FEUILLETON LITTÉRAIRE

EDWARD BIZUB
La Venise intérieure - Proust et la poétique de la traduction, La Baconnière, 1991 - entretien.

 

Racontez-nous comment vous vous êtes intéressé à Proust.

E. B. : Toute une série de hasards - ce serait trop long à raconter - m'ont amené d'abord en France, ensuite en Suisse. Lorsque je suis arrivé en France les amis que j'y ai rencontrés m'avaient laissé entendre que Proust était un écrivain incompréhensible pour un étranger. Donc, il y avait une sorte de défi. Parallèlement à mes études, j'ai commencé à le lire le soir, une ou deux pages par jour. Je n'y comprenais pas grand-chose, pendant très longtemps je ne savais même pas ce que c'était qu'une madeleine. En arrivant en Suisse, j'ai dû m'inscrire à l'Université pour pouvoir travailler dans l'enseignement, c'était une formalité administrative. Mais comme j'avais fait des études d'anglais et de français, je me suis décidé à tenter un doctorat en littérature comparée, je suis allé voir George Steiner simplement pour me renseigner, et il m'a tout de suite posé la question fatale : "Quel est votre projet ? Je n'en avais aucun, le nom de Proust m'a échappé. Voilà comment mon livre est né.

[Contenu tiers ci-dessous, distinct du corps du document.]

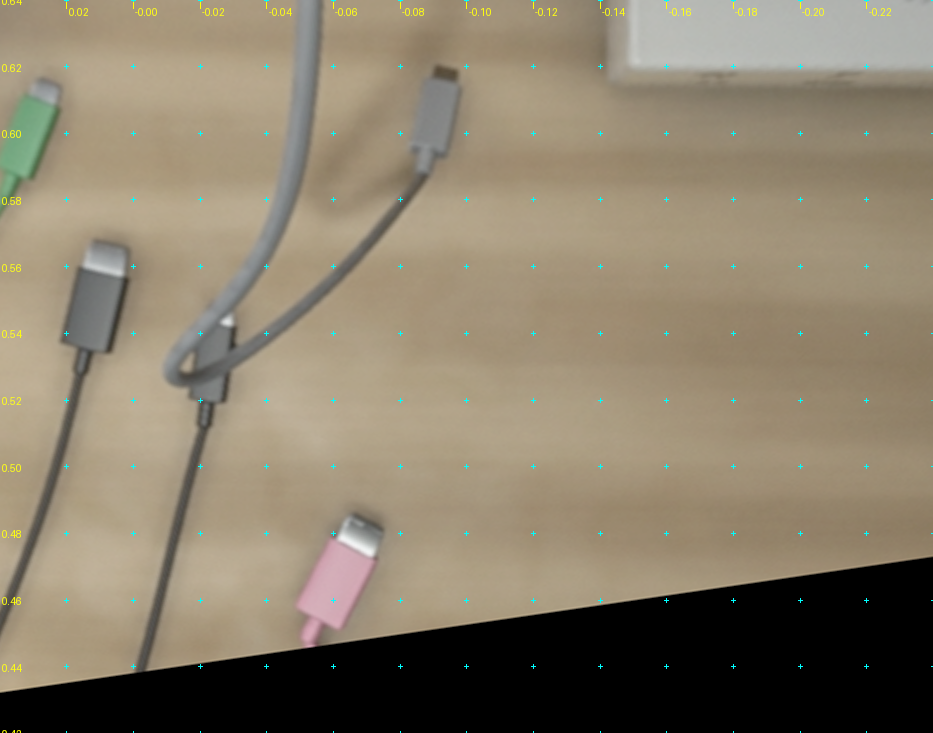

Vous avez travaillé donc avec George Steiner. Il est apparemment très connu pour ses crises de colère. C'est en tout cas ce que Bernard Rapp a osé dire pendant son émission "Caractères" il y a quelque mois à la télévision française. Avez-vous réussi à établir une relation harmonieuse avec cette forte personnalité ?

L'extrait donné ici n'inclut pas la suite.